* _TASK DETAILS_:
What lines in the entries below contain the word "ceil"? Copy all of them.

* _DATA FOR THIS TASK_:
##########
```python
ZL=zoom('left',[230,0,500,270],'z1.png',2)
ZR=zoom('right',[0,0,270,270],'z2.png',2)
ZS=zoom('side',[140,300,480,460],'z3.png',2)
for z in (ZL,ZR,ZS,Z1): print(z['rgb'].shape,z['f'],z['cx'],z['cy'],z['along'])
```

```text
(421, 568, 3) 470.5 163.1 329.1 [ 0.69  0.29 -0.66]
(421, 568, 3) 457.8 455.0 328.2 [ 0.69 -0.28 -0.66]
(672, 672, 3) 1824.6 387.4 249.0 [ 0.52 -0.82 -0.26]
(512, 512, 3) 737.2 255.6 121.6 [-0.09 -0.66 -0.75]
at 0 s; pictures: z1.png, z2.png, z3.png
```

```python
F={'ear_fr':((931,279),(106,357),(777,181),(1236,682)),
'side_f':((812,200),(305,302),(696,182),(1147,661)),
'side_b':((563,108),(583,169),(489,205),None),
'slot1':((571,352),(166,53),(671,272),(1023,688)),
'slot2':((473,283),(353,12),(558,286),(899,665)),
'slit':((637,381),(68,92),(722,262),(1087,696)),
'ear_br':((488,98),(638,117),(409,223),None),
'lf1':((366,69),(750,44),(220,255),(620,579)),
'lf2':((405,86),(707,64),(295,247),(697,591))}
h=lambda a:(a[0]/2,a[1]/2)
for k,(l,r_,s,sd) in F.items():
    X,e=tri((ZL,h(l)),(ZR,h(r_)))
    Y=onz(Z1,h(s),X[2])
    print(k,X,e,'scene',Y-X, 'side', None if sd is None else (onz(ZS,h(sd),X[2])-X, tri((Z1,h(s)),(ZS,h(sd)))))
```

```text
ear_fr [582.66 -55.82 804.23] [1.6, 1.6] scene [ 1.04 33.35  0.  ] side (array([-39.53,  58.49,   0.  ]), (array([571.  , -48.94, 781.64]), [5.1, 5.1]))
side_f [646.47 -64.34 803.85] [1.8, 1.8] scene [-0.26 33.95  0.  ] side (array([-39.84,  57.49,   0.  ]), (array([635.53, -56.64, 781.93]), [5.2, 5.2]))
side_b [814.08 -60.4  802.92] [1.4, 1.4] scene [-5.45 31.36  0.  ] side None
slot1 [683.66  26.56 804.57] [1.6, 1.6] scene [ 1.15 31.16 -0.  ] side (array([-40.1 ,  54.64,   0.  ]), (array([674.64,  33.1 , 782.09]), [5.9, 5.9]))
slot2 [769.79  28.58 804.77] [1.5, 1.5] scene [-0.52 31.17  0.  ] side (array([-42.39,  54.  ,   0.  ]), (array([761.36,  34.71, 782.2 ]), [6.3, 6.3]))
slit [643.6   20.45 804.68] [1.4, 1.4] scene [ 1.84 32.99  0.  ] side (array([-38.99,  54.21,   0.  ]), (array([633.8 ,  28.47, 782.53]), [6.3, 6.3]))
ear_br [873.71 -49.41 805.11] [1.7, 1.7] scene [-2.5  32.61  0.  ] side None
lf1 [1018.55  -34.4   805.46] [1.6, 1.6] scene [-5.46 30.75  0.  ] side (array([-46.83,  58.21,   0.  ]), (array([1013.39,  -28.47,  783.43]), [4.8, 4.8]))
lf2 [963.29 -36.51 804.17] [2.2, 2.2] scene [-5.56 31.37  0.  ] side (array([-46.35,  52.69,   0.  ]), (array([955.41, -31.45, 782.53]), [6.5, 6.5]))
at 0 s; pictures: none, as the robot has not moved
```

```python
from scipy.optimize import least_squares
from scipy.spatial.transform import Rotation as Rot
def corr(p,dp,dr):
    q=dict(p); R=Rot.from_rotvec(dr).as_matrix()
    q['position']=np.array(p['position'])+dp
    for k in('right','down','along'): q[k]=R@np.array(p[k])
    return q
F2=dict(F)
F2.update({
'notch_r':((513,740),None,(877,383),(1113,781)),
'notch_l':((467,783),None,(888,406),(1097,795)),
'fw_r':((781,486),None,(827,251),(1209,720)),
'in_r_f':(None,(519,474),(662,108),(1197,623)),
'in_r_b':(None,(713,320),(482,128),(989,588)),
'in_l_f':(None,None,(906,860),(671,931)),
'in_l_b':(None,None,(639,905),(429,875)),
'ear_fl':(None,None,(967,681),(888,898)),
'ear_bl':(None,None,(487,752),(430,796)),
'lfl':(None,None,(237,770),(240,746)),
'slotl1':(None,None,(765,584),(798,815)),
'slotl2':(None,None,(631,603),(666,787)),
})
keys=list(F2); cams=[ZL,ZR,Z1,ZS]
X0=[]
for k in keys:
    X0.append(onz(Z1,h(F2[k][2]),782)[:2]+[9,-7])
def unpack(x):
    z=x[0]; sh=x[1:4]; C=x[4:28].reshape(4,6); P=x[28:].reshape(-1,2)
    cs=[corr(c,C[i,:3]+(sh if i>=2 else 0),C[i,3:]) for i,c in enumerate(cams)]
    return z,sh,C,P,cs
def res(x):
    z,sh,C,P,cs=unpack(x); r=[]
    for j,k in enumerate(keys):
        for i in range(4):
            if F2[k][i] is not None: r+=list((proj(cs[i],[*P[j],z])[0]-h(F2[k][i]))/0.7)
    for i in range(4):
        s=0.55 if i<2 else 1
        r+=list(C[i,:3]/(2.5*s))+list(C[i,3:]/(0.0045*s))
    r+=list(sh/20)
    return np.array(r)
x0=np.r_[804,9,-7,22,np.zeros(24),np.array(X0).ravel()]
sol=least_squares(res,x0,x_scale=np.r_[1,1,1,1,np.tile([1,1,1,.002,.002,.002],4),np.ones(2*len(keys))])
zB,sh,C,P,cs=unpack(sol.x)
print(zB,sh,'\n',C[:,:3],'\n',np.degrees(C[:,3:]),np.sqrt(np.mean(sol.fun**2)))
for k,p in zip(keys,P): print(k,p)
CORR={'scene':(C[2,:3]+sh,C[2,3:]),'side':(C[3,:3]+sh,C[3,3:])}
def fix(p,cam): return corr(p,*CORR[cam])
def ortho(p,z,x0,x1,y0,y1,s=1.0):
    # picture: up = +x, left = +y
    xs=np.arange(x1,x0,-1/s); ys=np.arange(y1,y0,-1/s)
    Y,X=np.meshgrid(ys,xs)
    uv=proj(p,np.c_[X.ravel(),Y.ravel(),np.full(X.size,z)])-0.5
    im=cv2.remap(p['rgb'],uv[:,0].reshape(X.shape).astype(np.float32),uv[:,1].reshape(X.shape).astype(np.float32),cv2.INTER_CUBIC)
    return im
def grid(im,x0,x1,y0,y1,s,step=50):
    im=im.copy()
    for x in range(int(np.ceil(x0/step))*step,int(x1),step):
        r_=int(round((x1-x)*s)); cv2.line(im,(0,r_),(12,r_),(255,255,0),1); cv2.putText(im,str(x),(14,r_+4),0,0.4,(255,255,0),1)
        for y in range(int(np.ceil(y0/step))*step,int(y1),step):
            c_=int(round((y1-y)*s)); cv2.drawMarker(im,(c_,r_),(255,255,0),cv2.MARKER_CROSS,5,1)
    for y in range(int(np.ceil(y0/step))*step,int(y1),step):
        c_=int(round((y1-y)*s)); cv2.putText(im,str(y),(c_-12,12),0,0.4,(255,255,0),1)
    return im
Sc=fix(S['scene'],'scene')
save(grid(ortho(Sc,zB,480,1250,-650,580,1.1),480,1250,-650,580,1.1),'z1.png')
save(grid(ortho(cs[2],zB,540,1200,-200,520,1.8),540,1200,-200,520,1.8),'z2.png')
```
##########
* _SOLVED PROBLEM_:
    for x in range(int(np.ceil(x0/step))*step,int(x1),step):
        for y in range(int(np.ceil(y0/step))*step,int(y1),step):
    for y in range(int(np.ceil(y0/step))*step,int(y1),step):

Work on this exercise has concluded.